Ukrainian president meets with Euromaidan participants

Ukrainian president meets with Euromaidan participants

Ukrainian President Volodymyr Zelensky met on December 5 with former students who organized Euromaidan protests and were injured in the center of Kyiv on the night of November 29-30, 2013, the presidential press service has reported.

The head of state thanked the attendees for having responded to his invitation to meet and stressed that it was a great honor for him.

"I was always curious about what the people that started it all, that started the revolution are doing now. We wanted to get to know each other personally, we wanted to talk about the existing problems, the vision in general, where you are, and what you do," Zelensky said.

He said he was convinced that young people who have played an important role in the Revolution of Dignity and have been the driving force behind the protests are strong personalities, and therefore should be involved in the life of the country. He noted that he would like to hear from the attendees their vision of the development of the Ukrainian state and learn about the areas in which they could or would like to cooperate.

"How can you be involved if you are interested in it? You are the public. We can trust you," he said.

The attendees told Zelensky about the beginning of Maidan, about their motives for participating in the protests, which later evolved into the Revolution of Dignity. They discussed how the events of late 2013 - early 2014 changed Ukraine.

"What has changed since the events of 2013? First of all, we have changed. And no one can take that away from us. It is an inner sense of freedom and confidence that the voice of each of us matters," one of the Euromaidan participants said, noting that everyone is now free to express their thoughts, travel around Europe, speak Ukrainian, and the country has an independent church and equipped army.

"We came out because we felt we were being turned toward lawlessness when human rights would mean nothing in Ukraine, and toward the arms of the Customs Union. [...] Each of the people present here consists of the Maidan events for a certain degree. And we really do not want to betray this piece of ourselves. We don't want to have the return of the situation before Maidan. We want changes, and we are all ready to make efforts for that," another participant added.

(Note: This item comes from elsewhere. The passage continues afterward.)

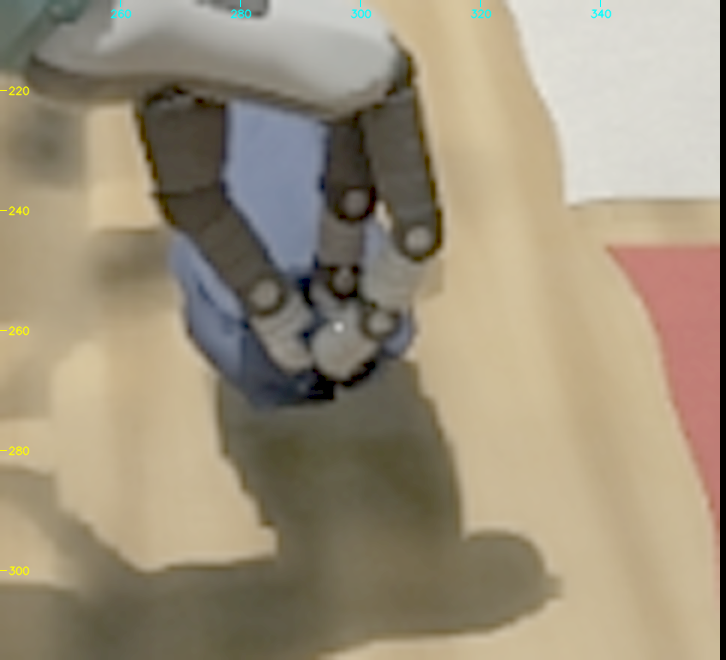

The participants of the meeting also told what they were doing now. Some of those present became the defenders of Ukraine and spent several years at the front. Others started providing volunteer assistance and are now working closely with veterans and relevant ministries. Some of them work in education, science, etc. Each of the participants made their proposals on state development.

In particular, they stressed the need to develop legislation that would give veterans more opportunities to fulfill themselves in the authorities, in other areas of the country's life after service in the war zone.

Special attention was paid to the issue of protection of activists and those defending the rights of people, communities, advocating environmental protection. There was also a proposal to extend the law "On Amendments to the Law of Ukraine "On Prevention of Corruption" as regards Whistleblowers" to protect activists.

One of the major topics discussed was the investigation of crimes against Euromaidan participants.

"For you, the Maidan cases are very personal. And believe me, for us, too. I really want us to finish these things. So that we can fully investigate them, and all those who walk, drive or fly instead of being imprisoned to be imprisoned," Zelensky said.

He stressed the importance of restarting the State Bureau of Investigation and added that after the approval of the necessary amendments by the Verkhovna Rada, prosecutors involved in Maidan cases would continue to be involved. "We want to put an end to this," Zelensky emphasized.

The participants presented the president a piece of one of the monuments to Lenin, which was overthrown during the Revolution of Dignity.

They also expressed support for the head of state on the eve of the Normandy Format summit in Paris to be held on December 9, and tied a ribbon in national colors on the wrist of the head of state - similar to those worn by Euromaidan participants.

The attendees urged the president not to agree at a meeting in Paris to the elections in Donbas "at gunpoint" and stressed that they wanted to return the occupied territories, but not at the cost of the cession of state sovereignty. They said they were ready to stand up for their state and its interests.

"Freedom and dignity are more important than not only image, but even life. Our men have shown that at the front," the young activists said.

The president thanked for the support and said that he would not betray Ukraine's interests.